1. What “best deck” really means
A deck can be “best” in at least three different ways: highest raw expected value, easiest practical clear rate, or best expedition coverage. Those are not always the same thing.
Current community math favors hybrid lines because they improve both parts of the damage formula. That is why hybrid rolls such as +3 / 1.4x, +2 / 1.6x, and +1 / 1.8x dominate serious deck discussion.
But once expedition matching enters the picture, a slightly weaker trio that matches type and element cleanly can be more useful than a mathematically perfect trio that you cannot field often. Use the Dice Calculator for direct side-by-side checks instead of trusting vibes.
2. Current paper-best deck math
3x +3 / 1.4x hybrids
81.9 average
Current paper BIS if all three conditions are guaranteed every run.
3x +2 / 1.6x hybrids
79.2 average
Still elite, and often easier to assemble than three perfect +3 / 1.4x lines.
3x +1 / 1.8x hybrids
72.9 average
Good fallback when your collection lacks the stronger hybrid rolls.
The big practical takeaway is not “memorize one number.” It is that guaranteed hybrid lines are king. If you can guarantee them, they define the strongest paper decks.
If you cannot guarantee them yet, do not force the template too early. A reliable second-best setup is still better than a BIS fantasy deck that breaks every other expedition.
1. The real BIS trio
If you only care about raw math, the strongest deck is three Unique familiars with guaranteed hybrid lines. The community consensus is that +3 / 1.4x hybrids are the best expected-value rolls, with +2 / 1.6x very close behind.
- Best case: three guaranteed +3 / 1.4x lines on conditions you can force every run.
- Very strong fallback: mix +3 / 1.4x, +2 / 1.6x, and +1 / 1.8x hybrids if they all proc reliably.
- Best conditions are same type, same element, all different type, all different element, or a self-tagged “If a Human type Familiar is on your active lineup” style line on a Human familiar.
2. The best practical deck for most players
Most accounts do not own three perfect hybrids. The best practical deck is usually two guaranteed hybrid lines plus one flat-value bridge card such as an easy +7 to +9 type or element line.
- This keeps your floor high while you hunt better hybrids.
- It is easier to pilot than a fragile pure-multiplier setup.
- For real runs, a deck you can field often is stronger than a theoretical trio you almost never match or complete.

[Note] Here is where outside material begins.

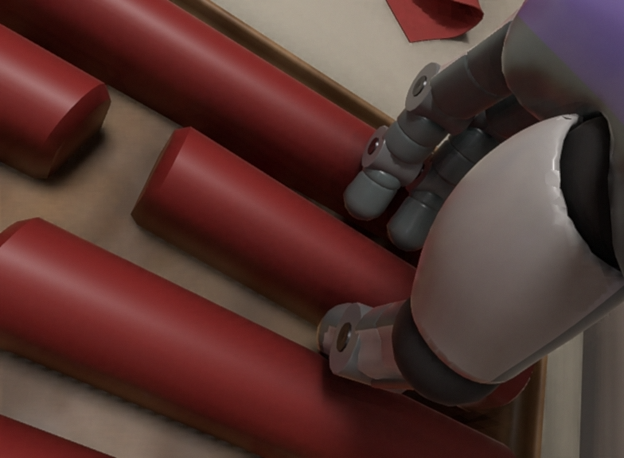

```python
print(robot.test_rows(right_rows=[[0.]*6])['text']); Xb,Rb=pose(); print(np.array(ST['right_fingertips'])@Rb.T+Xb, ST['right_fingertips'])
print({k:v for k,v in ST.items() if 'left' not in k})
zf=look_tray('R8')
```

3. The best endgame system: coverage, not one static trio
MapleStory Wiki documents that matching the expedition’s recommended type and element improves your starting bonus and can add extra scenario effects. That pushes many advanced players toward a coverage setup instead of one frozen god trio.
- A practical endgame goal is about nine good Unique familiars across several presets.
- Keep one all-different deck, one same-cluster deck, and one flexible matching deck.
- Coverage often beats a static BIS trio once expedition matching enters the decision.
6. Best easy cores from the current familiar pool
Looking at the current 58-familiar pool, some same-condition decks are much easier to build than others. These are not automatic BIS lines by themselves, but they are the best places to start if you want consistent same-type or same-element decks.
Human / Ice
This is the easiest dense same-condition core in the current 58-familiar pool.
Good pool: High Flora Longswordsman, High Flora Armored Soldier, High Flora Magician, High Flora Foot Soldier, Harsh Winter Researcher, Flora Heavy Infantry
Devil / Dark
A compact high-level cluster that makes same type and same element decks straightforward.
Good pool: Priest of the Source, Knight of the Source, Abyssal Hunter, Abyssal Guard, Despairing Guard
Machine / Lightning
A clean four-card shell that is easy to understand and easy to keep consistent.
Good pool: Guard Corundum, Guard Agate, Houndbot, Conductorbot
Human / Fire
A practical bridge cluster for players who need a strong same-type core before deeper coverage farming.
Good pool: Soul Slayer, Drowsy Autumn Researcher, Ebonstar Bombardier, Ebonstar Archer
If you are unsure which of these pools fits your box best, use the Familiars Database first, then test actual line combinations in the Deck Builder.
7. What I would build by account stage
Shallow collection: one easy flat-value card, two guaranteed hybrids, and no obsession with perfect matching.
Mid-game collection: turn one dense cluster into a real same-type or same-element deck, then add one all-different preset.
Deep collection: aim for a nine-familiar coverage system with guaranteed hybrids and multiple expedition matching options. That is the closest thing to a true endgame solution right now.
The Deck Optimizer is especially useful once you already have two strong anchors and want to find the least painful third-card swap.